Saturday, April 16, 2011

L is for Literature, and Laziness

My post for "L" in the April A-Z Challenge is another one that is pulling double-duty: it started out life as a reply to a blog post at the Institute for Ethics and Emerging Technologies, here. I found this post while I was loitering over here at Porky's Expanse!, one of my favorite internet places.

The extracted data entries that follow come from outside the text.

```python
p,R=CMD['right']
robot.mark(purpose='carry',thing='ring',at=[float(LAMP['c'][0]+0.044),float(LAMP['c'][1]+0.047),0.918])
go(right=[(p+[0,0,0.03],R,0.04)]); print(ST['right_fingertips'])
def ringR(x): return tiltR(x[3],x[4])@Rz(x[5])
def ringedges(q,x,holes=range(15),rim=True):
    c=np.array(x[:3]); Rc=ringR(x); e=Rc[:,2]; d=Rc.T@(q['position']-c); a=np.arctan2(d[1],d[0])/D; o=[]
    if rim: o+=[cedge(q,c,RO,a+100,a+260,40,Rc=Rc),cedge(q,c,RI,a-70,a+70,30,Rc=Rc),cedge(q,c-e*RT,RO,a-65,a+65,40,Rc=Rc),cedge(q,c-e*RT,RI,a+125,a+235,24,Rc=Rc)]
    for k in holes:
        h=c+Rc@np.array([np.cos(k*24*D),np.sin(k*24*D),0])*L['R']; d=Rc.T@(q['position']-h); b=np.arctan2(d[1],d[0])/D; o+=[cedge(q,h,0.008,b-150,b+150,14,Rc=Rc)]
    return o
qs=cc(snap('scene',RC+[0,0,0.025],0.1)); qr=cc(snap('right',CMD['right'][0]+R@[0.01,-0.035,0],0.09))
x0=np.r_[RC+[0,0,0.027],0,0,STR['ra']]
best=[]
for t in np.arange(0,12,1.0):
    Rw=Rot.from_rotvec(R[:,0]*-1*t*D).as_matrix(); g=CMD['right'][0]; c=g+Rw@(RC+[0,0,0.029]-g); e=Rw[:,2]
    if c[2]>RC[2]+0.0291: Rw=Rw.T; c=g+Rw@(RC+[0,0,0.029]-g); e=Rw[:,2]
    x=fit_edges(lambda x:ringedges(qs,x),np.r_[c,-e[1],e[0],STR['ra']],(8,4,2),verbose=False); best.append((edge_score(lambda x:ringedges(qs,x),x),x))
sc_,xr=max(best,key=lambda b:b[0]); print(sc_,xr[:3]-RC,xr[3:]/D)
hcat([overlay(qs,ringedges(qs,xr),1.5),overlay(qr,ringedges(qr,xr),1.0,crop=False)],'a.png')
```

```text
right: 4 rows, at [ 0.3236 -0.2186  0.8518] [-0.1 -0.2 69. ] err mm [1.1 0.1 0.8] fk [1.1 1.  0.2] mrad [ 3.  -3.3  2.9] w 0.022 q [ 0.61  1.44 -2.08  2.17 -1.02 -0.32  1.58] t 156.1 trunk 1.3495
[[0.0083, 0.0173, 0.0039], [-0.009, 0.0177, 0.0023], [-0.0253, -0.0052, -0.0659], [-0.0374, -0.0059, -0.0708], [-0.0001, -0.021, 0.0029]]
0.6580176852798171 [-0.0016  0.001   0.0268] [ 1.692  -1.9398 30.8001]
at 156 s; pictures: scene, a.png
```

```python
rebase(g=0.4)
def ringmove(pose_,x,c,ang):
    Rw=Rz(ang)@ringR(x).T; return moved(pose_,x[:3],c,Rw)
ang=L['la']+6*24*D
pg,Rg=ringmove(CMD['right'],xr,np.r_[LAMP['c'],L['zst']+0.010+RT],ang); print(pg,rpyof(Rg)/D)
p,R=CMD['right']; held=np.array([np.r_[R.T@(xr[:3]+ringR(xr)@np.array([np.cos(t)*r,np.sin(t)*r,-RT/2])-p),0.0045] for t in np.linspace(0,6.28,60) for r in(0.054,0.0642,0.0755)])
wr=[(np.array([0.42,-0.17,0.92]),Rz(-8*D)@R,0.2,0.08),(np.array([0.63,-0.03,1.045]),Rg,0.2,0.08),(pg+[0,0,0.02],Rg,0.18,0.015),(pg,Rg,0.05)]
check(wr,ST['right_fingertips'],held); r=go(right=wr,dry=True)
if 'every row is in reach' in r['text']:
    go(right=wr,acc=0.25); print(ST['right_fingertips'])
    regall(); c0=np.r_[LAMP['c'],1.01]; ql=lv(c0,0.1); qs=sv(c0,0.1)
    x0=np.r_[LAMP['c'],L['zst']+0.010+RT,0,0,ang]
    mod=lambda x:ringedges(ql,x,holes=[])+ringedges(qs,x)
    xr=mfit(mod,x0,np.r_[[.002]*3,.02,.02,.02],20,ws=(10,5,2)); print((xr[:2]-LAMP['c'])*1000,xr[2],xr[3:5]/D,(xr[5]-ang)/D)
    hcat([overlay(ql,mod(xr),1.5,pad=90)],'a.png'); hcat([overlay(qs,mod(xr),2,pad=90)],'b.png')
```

For those of you who didn't read the IEET article linked above, I'll summarize, admittedly very roughly: David Brin says that the main difference between Fantasy and SF is that fantasy is about resigning yourself to your fate and SF is about having the power to change it through scientific progress. I've included almost all of my response to his article below:

For starters, I don't believe that Fantasy teaches us to be resigned to Fate. Fate and Prophecy appear frequently in Fantasy stories, but often more in the role of a challenge to be met by the heroes than of a foregone conclusion. In LoTR, Gandalf says "Surely you don't disbelieve the prophecies just because you had a hand in bringing them about!", yet the reader in LoTR, and in most fantasy, has the definite sense that the outcome could have been far different, if any of the characters had chosen differently, had not shown courage and determination, had not persevered through daunting and seemingly hopeless situations, and had not acted from positions of high moral and ethical standards. On one level then, prophecy or fate in the fantasy story is the yardstick against which we can measure our hero - did he or she fulfill the prophecy? Was he or she found worthy in spirit and deed? If so, then his or her behavior is a worthy guide to how we should conduct ourselves when faced with similar, if less potentially Earth-shattering, situations. If not, then his or her behavior is still a worthy guide, but a guide of how not to behave.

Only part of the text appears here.